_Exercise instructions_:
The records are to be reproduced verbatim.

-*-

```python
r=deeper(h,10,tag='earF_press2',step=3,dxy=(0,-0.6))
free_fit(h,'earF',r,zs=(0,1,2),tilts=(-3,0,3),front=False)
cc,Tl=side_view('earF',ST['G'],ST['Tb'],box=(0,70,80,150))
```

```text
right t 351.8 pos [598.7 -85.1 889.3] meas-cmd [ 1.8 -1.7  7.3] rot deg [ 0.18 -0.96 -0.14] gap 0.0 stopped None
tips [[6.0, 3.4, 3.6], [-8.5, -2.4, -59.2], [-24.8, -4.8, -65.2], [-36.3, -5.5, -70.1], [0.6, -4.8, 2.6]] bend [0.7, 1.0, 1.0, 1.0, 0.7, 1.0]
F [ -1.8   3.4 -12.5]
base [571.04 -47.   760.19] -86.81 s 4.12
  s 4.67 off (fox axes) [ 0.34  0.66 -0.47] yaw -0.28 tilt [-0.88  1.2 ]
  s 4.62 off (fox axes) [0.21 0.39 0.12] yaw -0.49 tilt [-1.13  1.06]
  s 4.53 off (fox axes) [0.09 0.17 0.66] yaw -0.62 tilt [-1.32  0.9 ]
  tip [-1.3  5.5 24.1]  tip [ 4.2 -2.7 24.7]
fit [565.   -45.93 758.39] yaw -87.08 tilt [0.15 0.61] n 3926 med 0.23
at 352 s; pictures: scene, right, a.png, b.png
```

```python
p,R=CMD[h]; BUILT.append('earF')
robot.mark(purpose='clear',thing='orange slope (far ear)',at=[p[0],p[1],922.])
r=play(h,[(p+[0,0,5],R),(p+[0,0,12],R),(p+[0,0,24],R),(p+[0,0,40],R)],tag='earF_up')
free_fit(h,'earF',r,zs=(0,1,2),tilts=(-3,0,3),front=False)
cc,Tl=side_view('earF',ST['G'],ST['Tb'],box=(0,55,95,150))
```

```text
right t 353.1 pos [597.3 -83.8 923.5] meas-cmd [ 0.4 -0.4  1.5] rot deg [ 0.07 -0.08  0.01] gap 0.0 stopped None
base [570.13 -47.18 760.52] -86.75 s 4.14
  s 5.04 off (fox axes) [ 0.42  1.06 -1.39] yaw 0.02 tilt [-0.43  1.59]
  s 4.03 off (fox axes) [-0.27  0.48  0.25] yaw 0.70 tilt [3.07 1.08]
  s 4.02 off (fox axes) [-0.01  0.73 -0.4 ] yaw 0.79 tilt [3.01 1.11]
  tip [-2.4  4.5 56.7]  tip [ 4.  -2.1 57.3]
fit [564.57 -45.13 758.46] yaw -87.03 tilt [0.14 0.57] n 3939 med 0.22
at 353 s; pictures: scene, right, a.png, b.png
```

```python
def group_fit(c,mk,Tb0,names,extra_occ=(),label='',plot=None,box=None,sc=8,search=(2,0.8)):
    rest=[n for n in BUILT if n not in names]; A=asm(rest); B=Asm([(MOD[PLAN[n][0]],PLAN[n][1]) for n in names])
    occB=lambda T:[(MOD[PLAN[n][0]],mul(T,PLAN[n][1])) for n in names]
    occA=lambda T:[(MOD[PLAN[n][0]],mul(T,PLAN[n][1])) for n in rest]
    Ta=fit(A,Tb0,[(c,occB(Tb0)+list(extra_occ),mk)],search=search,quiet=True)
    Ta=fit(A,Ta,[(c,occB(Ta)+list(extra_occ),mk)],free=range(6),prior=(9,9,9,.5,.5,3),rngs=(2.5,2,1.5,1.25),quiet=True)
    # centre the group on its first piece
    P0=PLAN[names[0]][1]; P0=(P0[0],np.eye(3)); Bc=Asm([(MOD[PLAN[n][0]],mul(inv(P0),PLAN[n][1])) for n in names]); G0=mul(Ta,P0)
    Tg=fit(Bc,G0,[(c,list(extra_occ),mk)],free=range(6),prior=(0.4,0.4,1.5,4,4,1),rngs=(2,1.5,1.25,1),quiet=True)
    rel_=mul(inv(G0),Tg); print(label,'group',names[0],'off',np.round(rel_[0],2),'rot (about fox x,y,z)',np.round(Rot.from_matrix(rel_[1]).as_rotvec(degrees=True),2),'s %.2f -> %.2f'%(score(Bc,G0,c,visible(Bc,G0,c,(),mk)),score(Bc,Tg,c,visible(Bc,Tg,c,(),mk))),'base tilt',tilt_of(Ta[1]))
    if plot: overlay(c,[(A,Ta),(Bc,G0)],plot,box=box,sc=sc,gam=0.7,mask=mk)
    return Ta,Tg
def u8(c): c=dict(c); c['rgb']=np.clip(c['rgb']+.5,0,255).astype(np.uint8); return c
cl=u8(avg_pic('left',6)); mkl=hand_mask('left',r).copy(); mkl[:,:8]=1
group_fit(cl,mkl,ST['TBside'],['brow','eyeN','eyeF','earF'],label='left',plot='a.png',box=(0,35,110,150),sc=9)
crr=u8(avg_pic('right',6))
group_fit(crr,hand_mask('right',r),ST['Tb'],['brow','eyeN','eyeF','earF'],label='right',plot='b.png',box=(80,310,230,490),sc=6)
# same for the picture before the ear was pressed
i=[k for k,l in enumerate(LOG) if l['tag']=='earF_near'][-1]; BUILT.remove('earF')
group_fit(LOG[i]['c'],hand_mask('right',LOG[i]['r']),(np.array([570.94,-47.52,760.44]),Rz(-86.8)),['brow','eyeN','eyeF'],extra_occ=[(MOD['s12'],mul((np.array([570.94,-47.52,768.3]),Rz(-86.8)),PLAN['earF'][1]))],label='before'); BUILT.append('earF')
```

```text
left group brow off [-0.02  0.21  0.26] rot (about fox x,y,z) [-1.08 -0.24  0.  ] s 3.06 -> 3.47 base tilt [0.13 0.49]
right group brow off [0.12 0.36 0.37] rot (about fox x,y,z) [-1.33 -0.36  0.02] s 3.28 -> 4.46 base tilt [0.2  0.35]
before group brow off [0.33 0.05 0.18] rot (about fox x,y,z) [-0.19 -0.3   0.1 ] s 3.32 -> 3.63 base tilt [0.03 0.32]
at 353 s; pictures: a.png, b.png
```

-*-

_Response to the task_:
```python
r=deeper(h,10,tag='earF_press2',step=3,dxy=(0,-0.6))
free_fit(h,'earF',r,zs=(0,1,2),tilts=(-3,0,3),front=False)
cc,Tl=side_view('earF',ST['G'],ST['Tb'],box=(0,70,80,150))
```

```text
right t 351.8 pos [598.7 -85.1 889.3] meas-cmd [ 1.8 -1.7  7.3] rot deg [ 0.18 -0.96 -0.14] gap 0.0 stopped None
tips [[6.0, 3.4, 3.6], [-8.5, -2.4, -59.2], [-24.8, -4.8, -65.2], [-36.3, -5.5, -70.1], [0.6, -4.8, 2.6]] bend [0.7, 1.0, 1.0, 1.0, 0.7, 1.0]
F [ -1.8   3.4 -12.5]
base [571.04 -47.   760.19] -86.81 s 4.12
  s 4.67 off (fox axes) [ 0.34  0.66 -0.47] yaw -0.28 tilt [-0.88  1.2 ]
  s 4.62 off (fox axes) [0.21 0.39 0.12] yaw -0.49 tilt [-1.13  1.06]
  s 4.53 off (fox axes) [0.09 0.17 0.66] yaw -0.62 tilt [-1.32  0.9 ]
  tip [-1.3  5.5 24.1]  tip [ 4.2 -2.7 24.7]
fit [565.   -45.93 758.39] yaw -87.08 tilt [0.15 0.61] n 3926 med 0.23
at 352 s; pictures: scene, right, a.png, b.png
```

```python
p,R=CMD[h]; BUILT.append('earF')
robot.mark(purpose='clear',thing='orange slope (far ear)',at=[p[0],p[1],922.])
r=play(h,[(p+[0,0,5],R),(p+[0,0,12],R),(p+[0,0,24],R),(p+[0,0,40],R)],tag='earF_up')
free_fit(h,'earF',r,zs=(0,1,2),tilts=(-3,0,3),front=False)
cc,Tl=side_view('earF',ST['G'],ST['Tb'],box=(0,55,95,150))
```

```text
right t 353.1 pos [597.3 -83.8 923.5] meas-cmd [ 0.4 -0.4  1.5] rot deg [ 0.07 -0.08  0.01] gap 0.0 stopped None
base [570.13 -47.18 760.52] -86.75 s 4.14
  s 5.04 off (fox axes) [ 0.42  1.06 -1.39] yaw 0.02 tilt [-0.43  1.59]
  s 4.03 off (fox axes) [-0.27  0.48  0.25] yaw 0.70 tilt [3.07 1.08]
  s 4.02 off (fox axes) [-0.01  0.73 -0.4 ] yaw 0.79 tilt [3.01 1.11]
  tip [-2.4  4.5 56.7]  tip [ 4.  -2.1 57.3]
fit [564.57 -45.13 758.46] yaw -87.03 tilt [0.14 0.57] n 3939 med 0.22
at 353 s; pictures: scene, right, a.png, b.png
```

```python
def group_fit(c,mk,Tb0,names,extra_occ=(),label='',plot=None,box=None,sc=8,search=(2,0.8)):
    rest=[n for n in BUILT if n not in names]; A=asm(rest); B=Asm([(MOD[PLAN[n][0]],PLAN[n][1]) for n in names])
    occB=lambda T:[(MOD[PLAN[n][0]],mul(T,PLAN[n][1])) for n in names]
    occA=lambda T:[(MOD[PLAN[n][0]],mul(T,PLAN[n][1])) for n in rest]
    Ta=fit(A,Tb0,[(c,occB(Tb0)+list(extra_occ),mk)],search=search,quiet=True)
    Ta=fit(A,Ta,[(c,occB(Ta)+list(extra_occ),mk)],free=range(6),prior=(9,9,9,.5,.5,3),rngs=(2.5,2,1.5,1.25),quiet=True)
    # centre the group on its first piece
    P0=PLAN[names[0]][1]; P0=(P0[0],np.eye(3)); Bc=Asm([(MOD[PLAN[n][0]],mul(inv(P0),PLAN[n][1])) for n in names]); G0=mul(Ta,P0)
    Tg=fit(Bc,G0,[(c,list(extra_occ),mk)],free=range(6),prior=(0.4,0.4,1.5,4,4,1),rngs=(2,1.5,1.25,1),quiet=True)
    rel_=mul(inv(G0),Tg); print(label,'group',names[0],'off',np.round(rel_[0],2),'rot (about fox x,y,z)',np.round(Rot.from_matrix(rel_[1]).as_rotvec(degrees=True),2),'s %.2f -> %.2f'%(score(Bc,G0,c,visible(Bc,G0,c,(),mk)),score(Bc,Tg,c,visible(Bc,Tg,c,(),mk))),'base tilt',tilt_of(Ta[1]))
    if plot: overlay(c,[(A,Ta),(Bc,G0)],plot,box=box,sc=sc,gam=0.7,mask=mk)
    return Ta,Tg
def u8(c): c=dict(c); c['rgb']=np.clip(c['rgb']+.5,0,255).astype(np.uint8); return c
cl=u8(avg_pic('left',6)); mkl=hand_mask('left',r).copy(); mkl[:,:8]=1
group_fit(cl,mkl,ST['TBside'],['brow','eyeN','eyeF','earF'],label='left',plot='a.png',box=(0,35,110,150),sc=9)
crr=u8(avg_pic('right',6))
group_fit(crr,hand_mask('right',r),ST['Tb'],['brow','eyeN','eyeF','earF'],label='right',plot='b.png',box=(80,310,230,490),sc=6)
# same for the picture before the ear was pressed
i=[k for k,l in enumerate(LOG) if l['tag']=='earF_near'][-1]; BUILT.remove('earF')
group_fit(LOG[i]['c'],hand_mask('right',LOG[i]['r']),(np.array([570.94,-47.52,760.44]),Rz(-86.8)),['brow','eyeN','eyeF'],extra_occ=[(MOD['s12'],mul((np.array([570.94,-47.52,768.3]),Rz(-86.8)),PLAN['earF'][1]))],label='before'); BUILT.append('earF')
```

```text
left group brow off [-0.02  0.21  0.26] rot (about fox x,y,z) [-1.08 -0.24  0.  ] s 3.06 -> 3.47 base tilt [0.13 0.49]
right group brow off [0.12 0.36 0.37] rot (about fox x,y,z) [-1.33 -0.36  0.02] s 3.28 -> 4.46 base tilt [0.2  0.35]
before group brow off [0.33 0.05 0.18] rot (about fox x,y,z) [-0.19 -0.3   0.1 ] s 3.32 -> 3.63 base tilt [0.03 0.32]
at 353 s; pictures: a.png, b.png
```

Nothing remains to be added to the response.